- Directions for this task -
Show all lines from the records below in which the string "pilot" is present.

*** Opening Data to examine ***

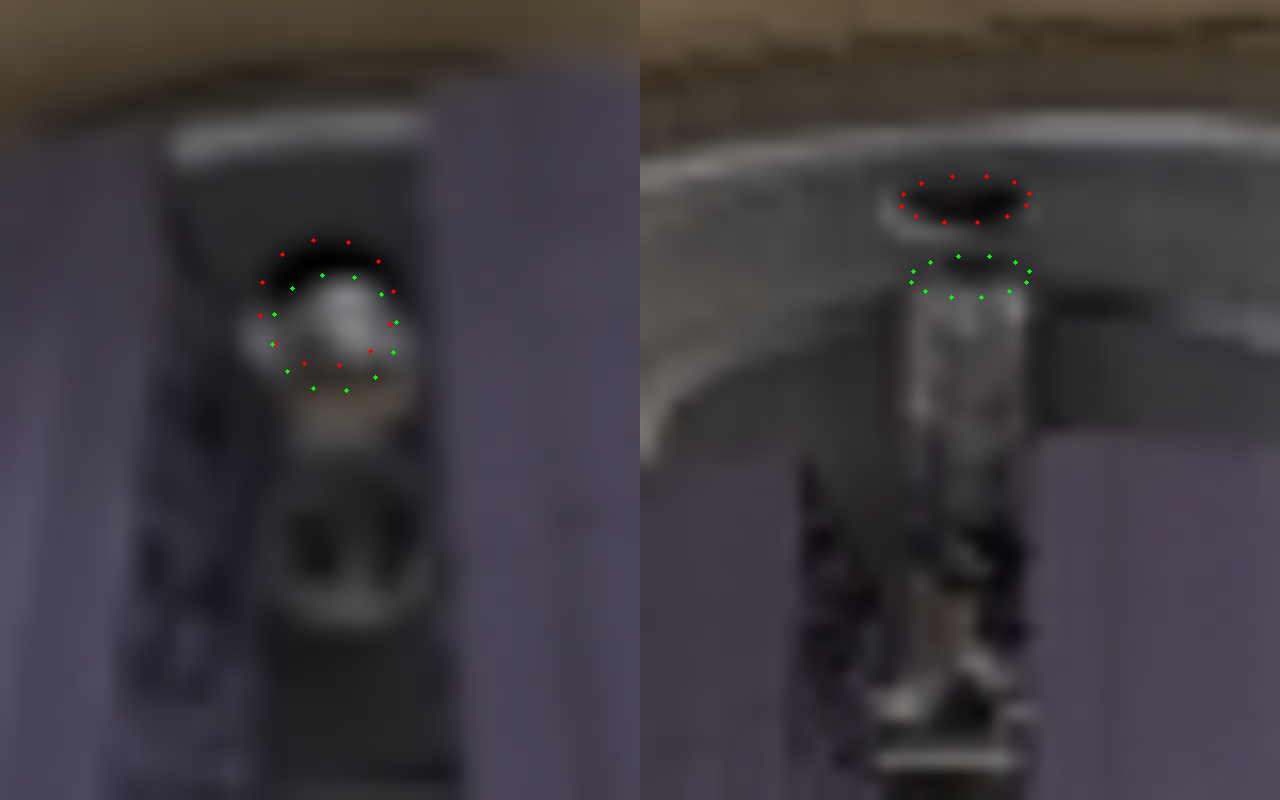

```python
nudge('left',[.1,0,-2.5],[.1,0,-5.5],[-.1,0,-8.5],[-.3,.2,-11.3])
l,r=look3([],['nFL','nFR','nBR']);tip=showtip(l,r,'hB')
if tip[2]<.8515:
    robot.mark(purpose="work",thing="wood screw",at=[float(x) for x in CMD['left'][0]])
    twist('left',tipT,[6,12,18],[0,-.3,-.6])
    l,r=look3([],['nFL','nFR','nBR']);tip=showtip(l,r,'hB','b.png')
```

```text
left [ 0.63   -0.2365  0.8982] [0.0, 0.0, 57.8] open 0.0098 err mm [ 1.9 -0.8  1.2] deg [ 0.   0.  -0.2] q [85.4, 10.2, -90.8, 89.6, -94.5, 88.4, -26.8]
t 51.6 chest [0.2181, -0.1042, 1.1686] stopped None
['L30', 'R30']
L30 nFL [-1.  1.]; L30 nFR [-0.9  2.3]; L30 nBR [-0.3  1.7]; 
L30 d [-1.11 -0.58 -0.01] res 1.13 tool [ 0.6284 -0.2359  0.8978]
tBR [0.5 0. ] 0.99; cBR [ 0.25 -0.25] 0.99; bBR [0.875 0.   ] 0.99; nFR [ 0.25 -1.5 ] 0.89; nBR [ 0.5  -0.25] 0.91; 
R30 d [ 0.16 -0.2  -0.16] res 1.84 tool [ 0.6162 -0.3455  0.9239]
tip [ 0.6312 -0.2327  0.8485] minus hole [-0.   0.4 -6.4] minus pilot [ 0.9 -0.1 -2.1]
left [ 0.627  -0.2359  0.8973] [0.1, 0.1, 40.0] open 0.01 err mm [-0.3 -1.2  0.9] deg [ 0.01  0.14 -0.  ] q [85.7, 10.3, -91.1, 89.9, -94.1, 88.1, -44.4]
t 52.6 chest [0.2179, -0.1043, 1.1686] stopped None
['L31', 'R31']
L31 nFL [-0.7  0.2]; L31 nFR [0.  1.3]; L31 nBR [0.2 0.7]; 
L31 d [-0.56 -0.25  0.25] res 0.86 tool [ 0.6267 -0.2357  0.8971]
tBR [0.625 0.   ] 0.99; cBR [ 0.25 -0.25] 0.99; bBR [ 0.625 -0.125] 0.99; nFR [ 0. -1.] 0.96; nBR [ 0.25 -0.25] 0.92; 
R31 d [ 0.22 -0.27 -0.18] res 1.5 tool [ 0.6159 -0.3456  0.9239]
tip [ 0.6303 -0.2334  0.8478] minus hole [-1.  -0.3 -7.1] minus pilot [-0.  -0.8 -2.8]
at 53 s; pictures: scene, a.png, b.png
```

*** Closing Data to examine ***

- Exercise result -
tip [ 0.6312 -0.2327  0.8485] minus hole [-0.   0.4 -6.4] minus pilot [ 0.9 -0.1 -2.1]
tip [ 0.6303 -0.2334  0.8478] minus hole [-1.  -0.3 -7.1] minus pilot [-0.  -0.8 -2.8]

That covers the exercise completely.